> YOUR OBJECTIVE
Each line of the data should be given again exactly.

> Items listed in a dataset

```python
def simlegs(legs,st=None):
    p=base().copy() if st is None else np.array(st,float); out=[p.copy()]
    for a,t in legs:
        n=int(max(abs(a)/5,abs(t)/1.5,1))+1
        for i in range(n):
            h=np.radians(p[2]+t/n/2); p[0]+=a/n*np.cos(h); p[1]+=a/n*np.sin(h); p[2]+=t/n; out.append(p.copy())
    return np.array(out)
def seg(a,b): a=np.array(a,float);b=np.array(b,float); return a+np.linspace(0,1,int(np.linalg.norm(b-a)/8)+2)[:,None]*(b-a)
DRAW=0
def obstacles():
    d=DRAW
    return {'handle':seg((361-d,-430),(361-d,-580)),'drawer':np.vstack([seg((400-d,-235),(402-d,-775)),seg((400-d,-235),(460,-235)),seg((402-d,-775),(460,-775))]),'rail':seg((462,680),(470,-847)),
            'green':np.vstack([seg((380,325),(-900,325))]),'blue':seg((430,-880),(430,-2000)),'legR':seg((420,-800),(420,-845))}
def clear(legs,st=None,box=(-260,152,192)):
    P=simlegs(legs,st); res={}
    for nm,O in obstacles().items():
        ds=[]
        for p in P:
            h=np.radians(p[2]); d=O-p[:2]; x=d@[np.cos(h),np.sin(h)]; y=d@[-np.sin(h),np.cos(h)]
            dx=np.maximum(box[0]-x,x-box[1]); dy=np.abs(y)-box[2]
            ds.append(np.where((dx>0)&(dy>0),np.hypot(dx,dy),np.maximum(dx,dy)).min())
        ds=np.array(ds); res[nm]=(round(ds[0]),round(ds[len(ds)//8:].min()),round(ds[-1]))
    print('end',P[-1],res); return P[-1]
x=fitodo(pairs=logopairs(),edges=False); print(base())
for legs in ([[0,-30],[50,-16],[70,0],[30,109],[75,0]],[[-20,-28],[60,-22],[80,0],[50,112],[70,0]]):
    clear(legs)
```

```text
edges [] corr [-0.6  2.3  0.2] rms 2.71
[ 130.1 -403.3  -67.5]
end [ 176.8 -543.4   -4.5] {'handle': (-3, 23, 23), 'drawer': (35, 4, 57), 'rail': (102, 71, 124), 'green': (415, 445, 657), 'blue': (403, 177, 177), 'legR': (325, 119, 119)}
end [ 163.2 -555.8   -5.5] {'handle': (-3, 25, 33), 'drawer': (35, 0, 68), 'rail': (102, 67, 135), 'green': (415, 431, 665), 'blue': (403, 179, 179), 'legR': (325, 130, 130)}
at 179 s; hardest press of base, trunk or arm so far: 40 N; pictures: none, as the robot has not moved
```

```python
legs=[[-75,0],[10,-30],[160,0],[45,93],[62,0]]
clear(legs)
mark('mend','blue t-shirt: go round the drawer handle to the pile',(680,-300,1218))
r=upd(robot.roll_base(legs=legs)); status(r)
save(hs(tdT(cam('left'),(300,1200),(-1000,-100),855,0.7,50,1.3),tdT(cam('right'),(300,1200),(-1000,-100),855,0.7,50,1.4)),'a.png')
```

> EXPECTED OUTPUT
```python
def simlegs(legs,st=None):
    p=base().copy() if st is None else np.array(st,float); out=[p.copy()]
    for a,t in legs:
        n=int(max(abs(a)/5,abs(t)/1.5,1))+1
        for i in range(n):
            h=np.radians(p[2]+t/n/2); p[0]+=a/n*np.cos(h); p[1]+=a/n*np.sin(h); p[2]+=t/n; out.append(p.copy())
    return np.array(out)
def seg(a,b): a=np.array(a,float);b=np.array(b,float); return a+np.linspace(0,1,int(np.linalg.norm(b-a)/8)+2)[:,None]*(b-a)
DRAW=0
def obstacles():
    d=DRAW
    return {'handle':seg((361-d,-430),(361-d,-580)),'drawer':np.vstack([seg((400-d,-235),(402-d,-775)),seg((400-d,-235),(460,-235)),seg((402-d,-775),(460,-775))]),'rail':seg((462,680),(470,-847)),
            'green':np.vstack([seg((380,325),(-900,325))]),'blue':seg((430,-880),(430,-2000)),'legR':seg((420,-800),(420,-845))}
def clear(legs,st=None,box=(-260,152,192)):
    P=simlegs(legs,st); res={}
    for nm,O in obstacles().items():
        ds=[]
        for p in P:
            h=np.radians(p[2]); d=O-p[:2]; x=d@[np.cos(h),np.sin(h)]; y=d@[-np.sin(h),np.cos(h)]
            dx=np.maximum(box[0]-x,x-box[1]); dy=np.abs(y)-box[2]
            ds.append(np.where((dx>0)&(dy>0),np.hypot(dx,dy),np.maximum(dx,dy)).min())
        ds=np.array(ds); res[nm]=(round(ds[0]),round(ds[len(ds)//8:].min()),round(ds[-1]))
    print('end',P[-1],res); return P[-1]
x=fitodo(pairs=logopairs(),edges=False); print(base())
for legs in ([[0,-30],[50,-16],[70,0],[30,109],[75,0]],[[-20,-28],[60,-22],[80,0],[50,112],[70,0]]):
    clear(legs)
```

```text
edges [] corr [-0.6  2.3  0.2] rms 2.71
[ 130.1 -403.3  -67.5]
end [ 176.8 -543.4   -4.5] {'handle': (-3, 23, 23), 'drawer': (35, 4, 57), 'rail': (102, 71, 124), 'green': (415, 445, 657), 'blue': (403, 177, 177), 'legR': (325, 119, 119)}
end [ 163.2 -555.8   -5.5] {'handle': (-3, 25, 33), 'drawer': (35, 0, 68), 'rail': (102, 67, 135), 'green': (415, 431, 665), 'blue': (403, 179, 179), 'legR': (325, 130, 130)}
at 179 s; hardest press of base, trunk or arm so far: 40 N; pictures: none, as the robot has not moved
```

```python
legs=[[-75,0],[10,-30],[160,0],[45,93],[62,0]]
clear(legs)
mark('mend','blue t-shirt: go round the drawer handle to the pile',(680,-300,1218))
r=upd(robot.roll_base(legs=legs)); status(r)
save(hs(tdT(cam('left'),(300,1200),(-1000,-100),855,0.7,50,1.3),tdT(cam('right'),(300,1200),(-1000,-100),855,0.7,50,1.4)),'a.png')
```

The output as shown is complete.